Llega el verano y comienzan las reuniones de amigos hasta altas horas de la noche disfrutando de la bajada de temperaturas que se sucede tras la puesta del sol. Muchos decidimos organizar en casa estas quedadas vespertinas y queremos ofrecer a nuestros invitados nuestra mejor cara y la de nuestro hogar. Pero preparar el evento perfecto, como todos sabemos, no es tarea fácil, y hay cosas que incluso se nos escapan de las manos (como el tiempo que hará, o si habrá bajas de última hora). Para todo lo demás, todo lo que sí que podemos organizar, es importante planificar muy bien qué es lo que vamos a necesitar.

Para empezar debemos tener claro cuántos seremos y, siendo sinceros, encargar la comida necesaria. Suficiente trabajo será poner la casa en orden y con estilo como para, además, perder preciosas horas entre fogones, por muy bonita que sea nuestra cocina.

En verano, la decoración se viste de dos tendencias opuestas pero que funcionan perfectamente, en cualquiera de los casos, con una base neutra como es el blanco. Una de ellas son los colores vibrantes como el naranja, los amarillos y los dorados y la otra son colores suaves que evocan el mar como los verdes aguamarina, los verdes menta, los rosas cuarzo… En general, lo importante es guardar coherencia entre todos los elementos.

Puedes empezar por decorar el espacio, ya sea un jardín o una terraza. Si la fiesta es por la noche, vigila qué iluminación escoges (ni demasiado fuerte ni tampoco demasiado ténue). Si quieres, además, que tu fiesta tenga más glamour, puedes añadir algunas flores, velas, guirnaldas, unas lámparas de papel o unas simples bombillas de colores alrededor del lugar donde se va a celebrar la fiesta. Por último, no olvides la música ambiental, imprescindible para crear un ambiente perfecto. 

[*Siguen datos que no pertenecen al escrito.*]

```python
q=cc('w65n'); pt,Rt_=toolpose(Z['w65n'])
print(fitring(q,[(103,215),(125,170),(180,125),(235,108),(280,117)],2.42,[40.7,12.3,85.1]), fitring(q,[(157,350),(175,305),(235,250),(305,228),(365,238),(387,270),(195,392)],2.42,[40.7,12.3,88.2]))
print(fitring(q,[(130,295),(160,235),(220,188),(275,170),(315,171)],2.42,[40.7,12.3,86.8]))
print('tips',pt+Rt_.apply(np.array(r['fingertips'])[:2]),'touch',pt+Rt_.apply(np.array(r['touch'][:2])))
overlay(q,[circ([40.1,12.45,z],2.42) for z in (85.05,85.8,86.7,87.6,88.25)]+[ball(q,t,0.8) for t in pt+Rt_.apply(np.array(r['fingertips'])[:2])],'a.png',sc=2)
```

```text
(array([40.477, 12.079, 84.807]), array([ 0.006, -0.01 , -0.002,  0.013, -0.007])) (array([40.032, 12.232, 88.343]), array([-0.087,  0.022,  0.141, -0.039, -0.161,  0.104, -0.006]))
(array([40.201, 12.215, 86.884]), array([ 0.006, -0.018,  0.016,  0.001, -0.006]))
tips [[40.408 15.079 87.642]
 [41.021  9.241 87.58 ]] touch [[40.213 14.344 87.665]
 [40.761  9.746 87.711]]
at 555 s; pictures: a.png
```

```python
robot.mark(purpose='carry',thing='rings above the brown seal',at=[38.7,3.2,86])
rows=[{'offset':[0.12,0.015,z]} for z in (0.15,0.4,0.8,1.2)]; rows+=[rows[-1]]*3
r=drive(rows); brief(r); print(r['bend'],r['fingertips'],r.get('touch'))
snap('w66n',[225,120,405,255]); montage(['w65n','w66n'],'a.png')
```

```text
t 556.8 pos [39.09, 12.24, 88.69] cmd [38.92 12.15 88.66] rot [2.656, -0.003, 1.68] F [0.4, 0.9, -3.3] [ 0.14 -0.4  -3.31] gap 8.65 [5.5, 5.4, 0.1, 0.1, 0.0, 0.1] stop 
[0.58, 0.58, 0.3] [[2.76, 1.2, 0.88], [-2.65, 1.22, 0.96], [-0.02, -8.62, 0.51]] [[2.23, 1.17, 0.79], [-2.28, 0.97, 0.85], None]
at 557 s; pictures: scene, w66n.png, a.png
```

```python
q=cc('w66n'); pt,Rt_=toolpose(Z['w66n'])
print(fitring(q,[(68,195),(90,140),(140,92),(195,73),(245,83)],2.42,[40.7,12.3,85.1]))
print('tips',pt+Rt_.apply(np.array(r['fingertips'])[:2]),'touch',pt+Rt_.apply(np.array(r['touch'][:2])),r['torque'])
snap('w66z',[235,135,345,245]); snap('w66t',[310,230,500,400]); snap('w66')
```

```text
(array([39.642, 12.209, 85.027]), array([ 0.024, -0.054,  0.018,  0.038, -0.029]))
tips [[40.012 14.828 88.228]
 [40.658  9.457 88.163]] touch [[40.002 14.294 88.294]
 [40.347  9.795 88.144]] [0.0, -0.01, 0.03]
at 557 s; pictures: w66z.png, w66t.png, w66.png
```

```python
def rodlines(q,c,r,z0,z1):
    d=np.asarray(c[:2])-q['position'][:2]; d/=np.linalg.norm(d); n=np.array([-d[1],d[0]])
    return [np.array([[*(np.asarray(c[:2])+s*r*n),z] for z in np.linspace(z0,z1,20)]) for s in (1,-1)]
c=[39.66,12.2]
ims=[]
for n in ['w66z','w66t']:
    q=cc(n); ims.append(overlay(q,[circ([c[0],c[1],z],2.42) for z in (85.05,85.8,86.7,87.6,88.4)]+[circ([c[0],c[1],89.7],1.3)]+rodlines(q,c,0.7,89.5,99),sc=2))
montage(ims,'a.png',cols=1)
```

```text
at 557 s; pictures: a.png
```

En cuanto a la decoración, apuesta por plantas, flores y otros elementos naturales y un tanto rústicos, que aporten sencillez y naturalidad.

A cualquiera, a estas alturas, le habría entrado el agobio... “Pero ¿y cómo lo cuadro todo?”

Consejos para la reunión perfecta:

 

1. Piensa en lo que ya tienes en casa e intégralo en la decoración del evento.

2. En función de lo que ya tenemos en casa elige una paleta de colores con los que completarlo y trabaja sobre ella.

3. Piensa bien el menú. Lo más importante que tienes que tener claro es que todo saldrá mejor si apuestas por platos fáciles de cocinar, algo que sepas que se te da bien, para evitar sorpresas de última hora y poder disfrutar de tus amigos al máximo sin tener que pasarte la velada encerrada en la cocina.

4. Haz una lista de lo que necesitas. Y síguela cuando vayas a comprar, puedes desviarte un poco e improvisar, pero no lo hagas con todo porque acabarás comprando de más y luego, también, te faltarán cosas básicas.

5. Sé ecológico. Sabemos que el plástico es cómodo y barato, pero, actualmente, hay cuberterías y vajillas que no son demasiado caras y se lavan rápidamente en el lavavajillas. Además, entre nosotros, no es lo mismo comer en un plato decorado en condiciones que en uno de plástico blando.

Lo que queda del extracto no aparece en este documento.